Quant au gnostique lorsqu’il s’ouvre pour lui les huit portes du paradis de la gnose et qu’il y séjourne il ne se tourne pas du tout vers le paradis des sots. En effet, la plupart des gens du paradis sont des sots, tandis que les bienheureux (al-îlliyyun) sont les gens doués d’intelligence (dhawi l-albab), tel que le rapporte la tradition prophétique. Toi également, ô toi qui te contentes des jouissances, et qui es loquace et obsédé sexuel comme une bête, ne nie pas que les degrés des paradis ne peuvent s’obtenir que par les arts des gnoses. En effet si les parterres de verdures des gnoses ne méritent pas d’être appelés paradis, ils méritent cependant d’acquérir par eux le paradis. Par conséquent ils sont les clés du paradis. Donc ne nie pas le fait que le prologue soit les clés de toutes les portes du paradis"(4).
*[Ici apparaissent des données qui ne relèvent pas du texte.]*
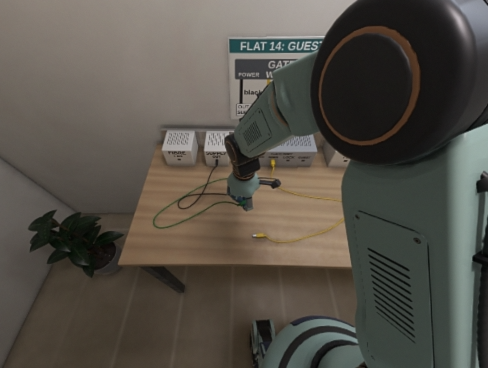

Les Anges également nous dit l’auteur ne se tournent que vers Dieu car c’est en cela que réside leur perfection étant donné que Dieu (le Très-Haut) est la limite de toutes choses ainsi qu’Il dit : "Et que tout aboutit, en vérité, vers ton Seigneur" (Coran, s : 53, v : 42)(5).

Par ailleurs lorsque Darwin dit : "La sélection naturelle a, selon moi, produit chez l’abeille d’inimitables facultés architecturales... les abeilles travaillent comme le feraient des maçons... Nous aurions ainsi un mur mince s’élevant peu à peu, mais toujours surmonté par un fort couronnement qui recouvrant partout les cellules à quelque degré d’avancement qu’elles soient parvenues permet aux abeilles de s’y cramponner et d’y ramper sans endommager les parois si délicates des cellules hexagonales"(6).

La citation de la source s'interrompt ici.